It was Wednesday, late Wednesday.
As Cylea made her way through the airport terminal, people surged past on either side of her, pushing and shouldering, hefting bags and coats like weapons against the cold and the light drizzle of rain that played along the sidewalks outside. Her black leather boots padded silent across dull grey carpet worn smooth by the footsteps of thousands of passengers over the last century and a few spare decades beyond that, stepping lightly past clusters of obese, stereotypical tourists that clung to the walls in noisy knots. Most of them were Chinese, men and women from the East chattering happily or descending upon the gift shops and restaurants that lined the walls in tight clumps, sweaty fingers eagerly pressing cash cards into those glorified vending machines. In a way, it was almost entertaining to watch them, wealthy and oblivious– nothing like Hok and his family, her family, the family that had taken her in and treated her as one of their own, working to secure her sanctuary with the stark, no-nonsense Triads... She swallowed quickly, pushing the thoughts away, trying not to think about the sacrifices they had made, the sacrifices that had gotten her as far as they had, allowed her to be here, now, on the edge of an almost phantom-like safety that waited for her somewhere in Hong Kong with the Golden Koi. Thinking about all the terrible twists and turns she’d endured that day, about all the brushes with death and hot cacophonic explosions of lead and fire and the outright shattering of a way of life she’d finally grown accustomed to brought a bad taste to her mouth, a bad taste that had the nasty tendency to linger.
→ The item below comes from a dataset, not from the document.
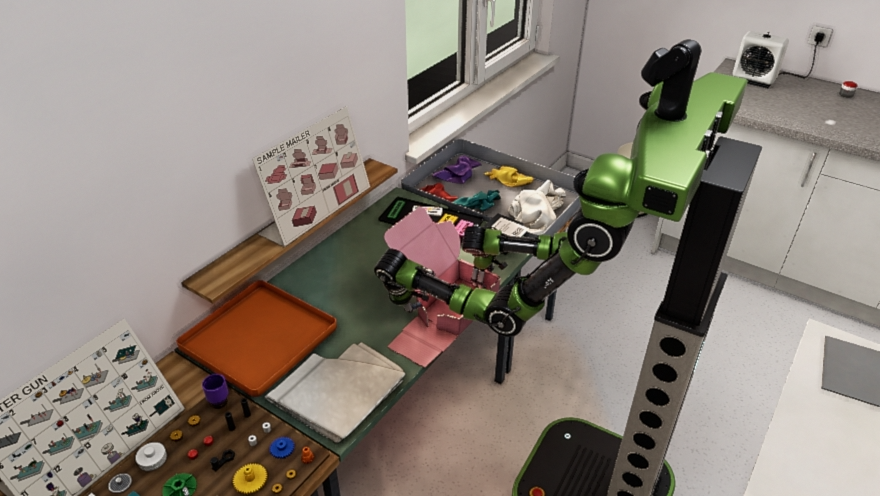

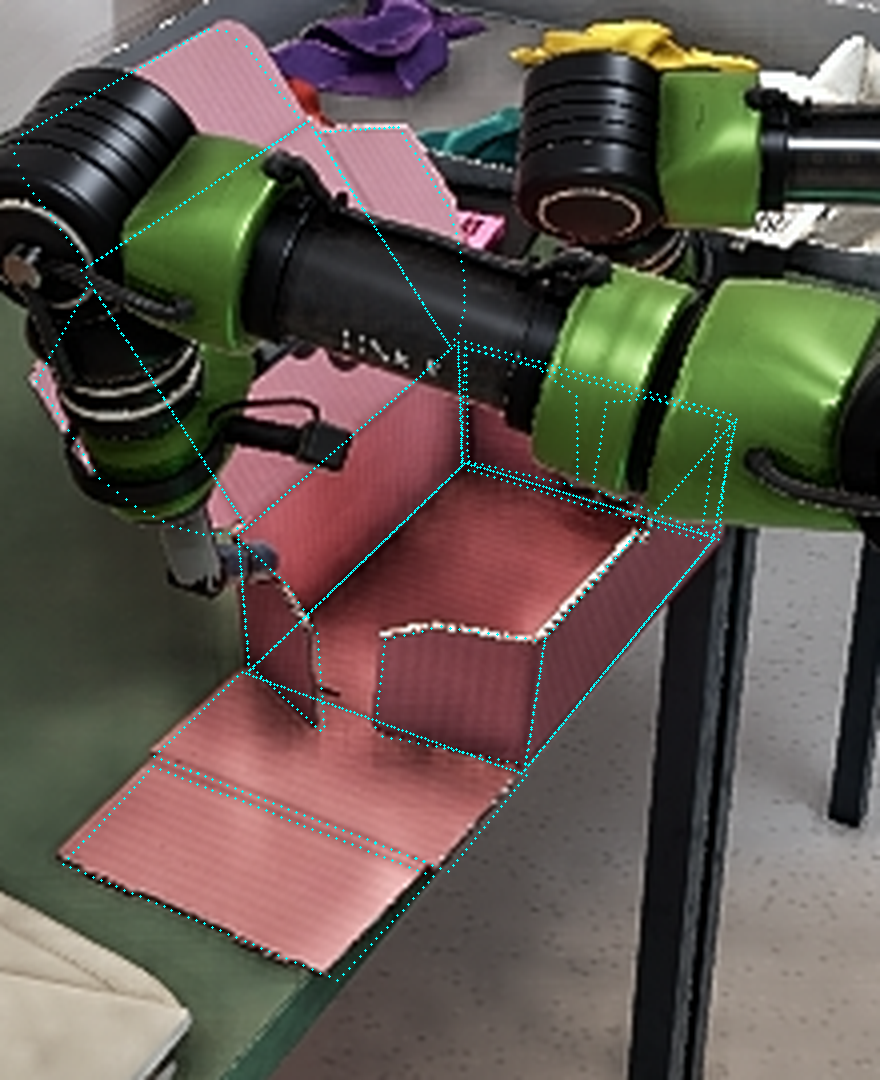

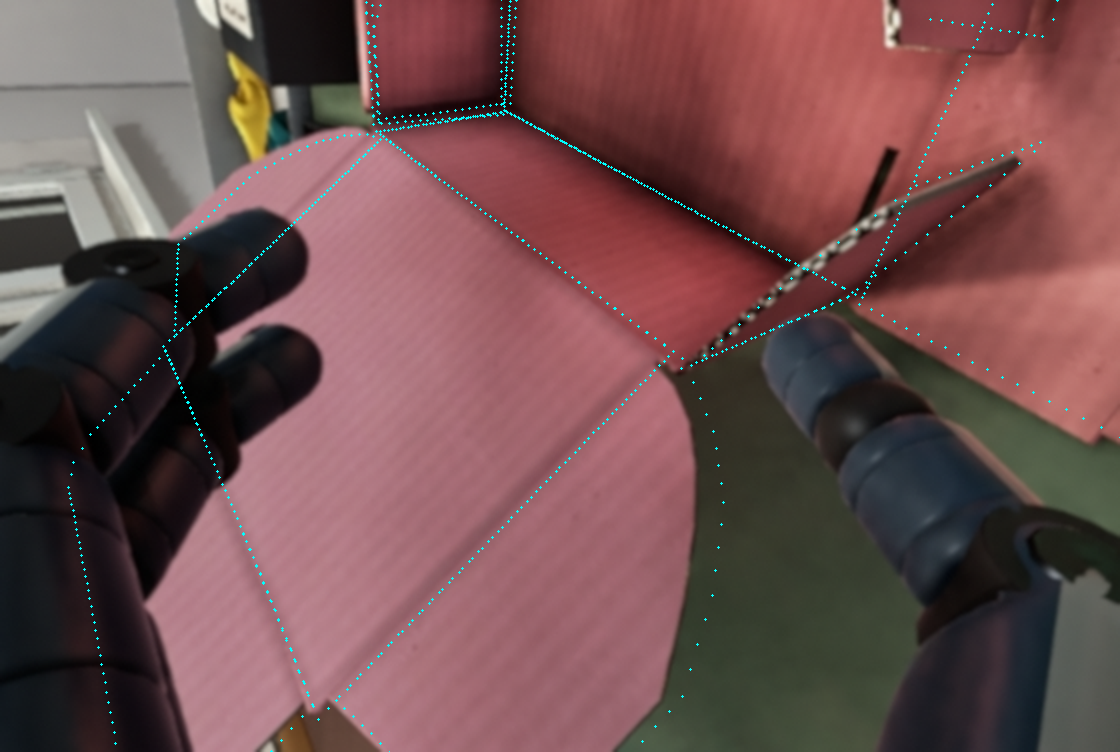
Sighing, she ran one lithe hand absently through her short, wild blond hair, then let it drift back to the top of a worn, olive-drab commuter bag slung loosely over her shoulder. Her vibrant, clear blue eyes drifted absently ahead of her, distant and aloof over her distinctively Germanic nose and gently curving, painfully pink lips. At her neck, a small silver chain stretched down her chest to a single Japanese character, kanji for “Tsuki,” –she’d long since forgotten the translation– that rested between her breasts, just over the top of a white, stylized eye of the Egyptian god Ra emblazoned across the front of her loose, black tanktop.
With the quiet clink of metal on metal, the kanji bounced lightly against something that was an even bigger mystery to her– a small brass key marked with a single word: “Gramercy.” She knew both were important, significant in some hidden way, each keys to mysteries in their own right– but how she knew was another story, one she still had yet to discover, an elusive thread that she kept grabbing at and that kept unraveling more mysteries than answers with each desperate attempt. It was like deja vu, but stranger, much stranger, almost like sifting through someone else’s memories.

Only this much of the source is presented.